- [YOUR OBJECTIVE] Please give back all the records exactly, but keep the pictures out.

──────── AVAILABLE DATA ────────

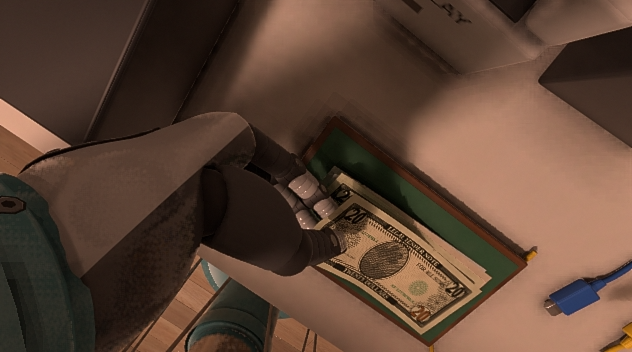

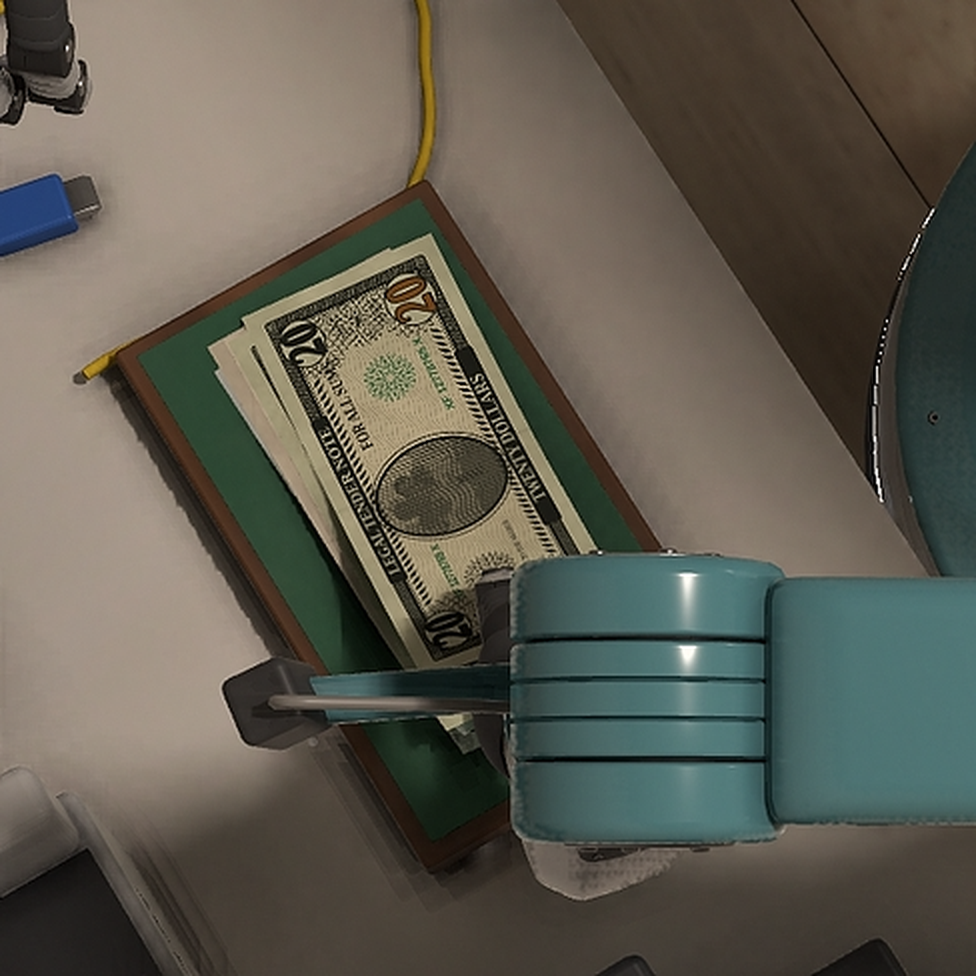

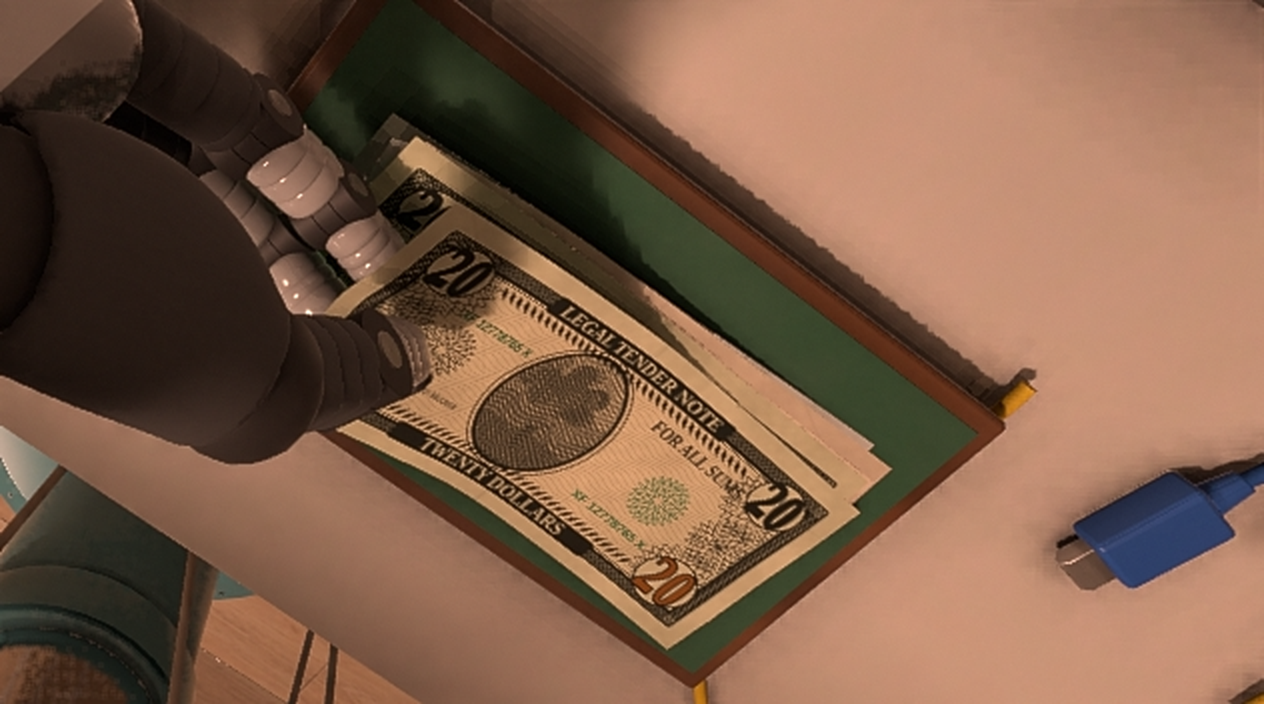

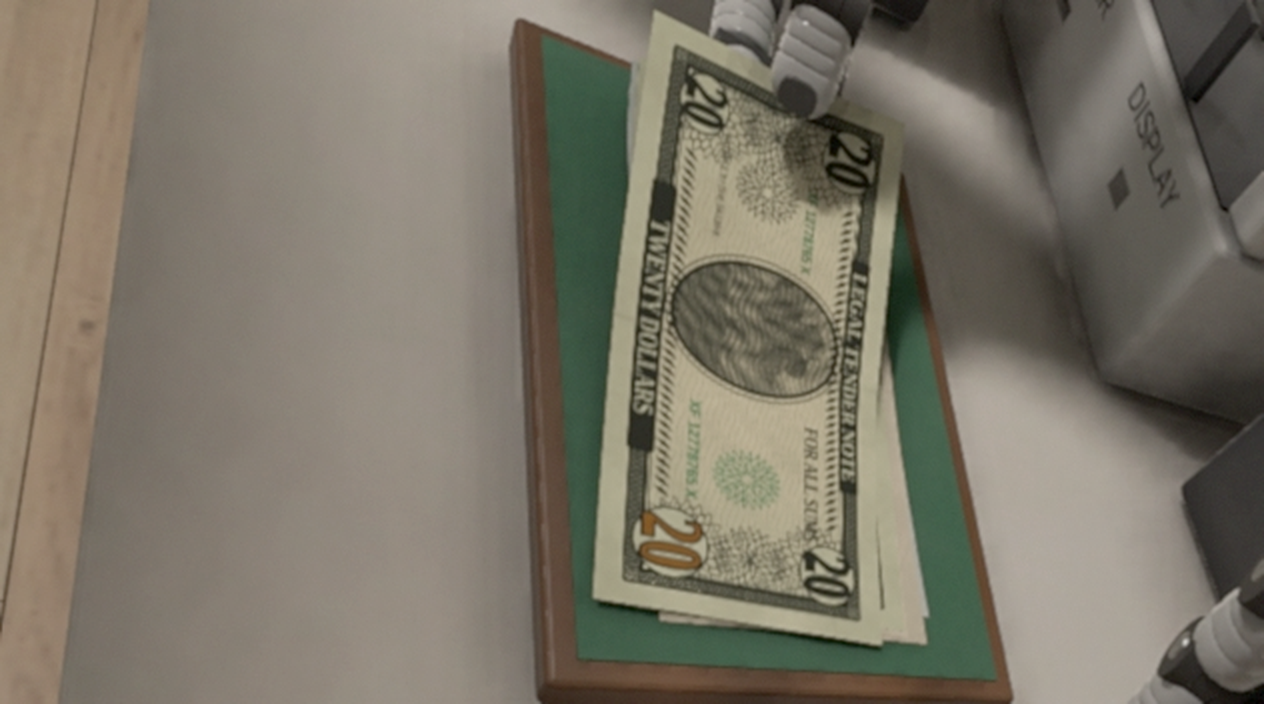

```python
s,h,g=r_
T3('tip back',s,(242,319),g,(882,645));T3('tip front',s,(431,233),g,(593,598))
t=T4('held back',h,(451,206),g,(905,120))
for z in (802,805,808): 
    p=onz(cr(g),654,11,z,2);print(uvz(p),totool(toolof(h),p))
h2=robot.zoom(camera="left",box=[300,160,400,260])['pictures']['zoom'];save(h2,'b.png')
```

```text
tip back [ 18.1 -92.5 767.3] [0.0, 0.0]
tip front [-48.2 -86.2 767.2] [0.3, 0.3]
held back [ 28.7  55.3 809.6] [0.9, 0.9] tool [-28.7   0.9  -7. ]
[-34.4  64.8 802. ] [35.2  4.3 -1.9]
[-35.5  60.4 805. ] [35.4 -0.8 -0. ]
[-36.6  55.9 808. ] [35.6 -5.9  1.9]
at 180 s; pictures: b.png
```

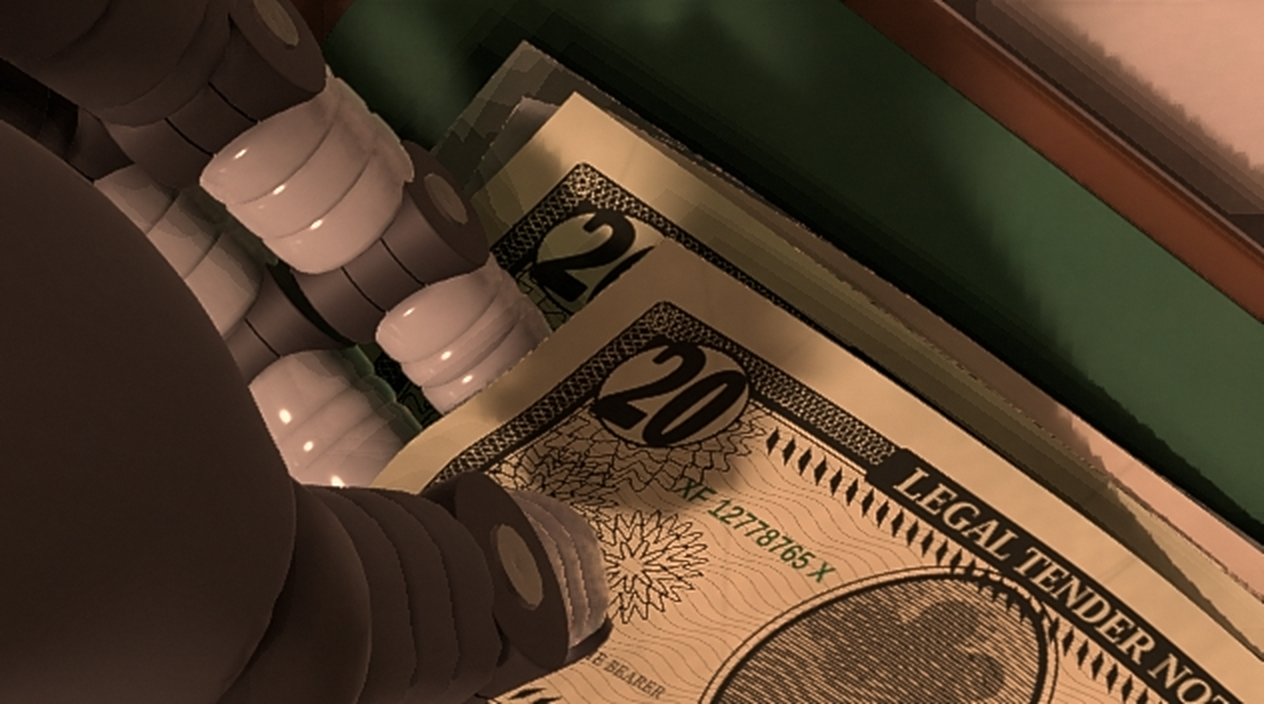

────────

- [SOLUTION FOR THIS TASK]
```python
s,h,g=r_
T3('tip back',s,(242,319),g,(882,645));T3('tip front',s,(431,233),g,(593,598))
t=T4('held back',h,(451,206),g,(905,120))
for z in (802,805,808): 
    p=onz(cr(g),654,11,z,2);print(uvz(p),totool(toolof(h),p))
h2=robot.zoom(camera="left",box=[300,160,400,260])['pictures']['zoom'];save(h2,'b.png')
```

```text
tip back [ 18.1 -92.5 767.3] [0.0, 0.0]
tip front [-48.2 -86.2 767.2] [0.3, 0.3]
held back [ 28.7  55.3 809.6] [0.9, 0.9] tool [-28.7   0.9  -7. ]
[-34.4  64.8 802. ] [35.2  4.3 -1.9]
[-35.5  60.4 805. ] [35.4 -0.8 -0. ]
[-36.6  55.9 808. ] [35.6 -5.9  1.9]
at 180 s; pictures: b.png
```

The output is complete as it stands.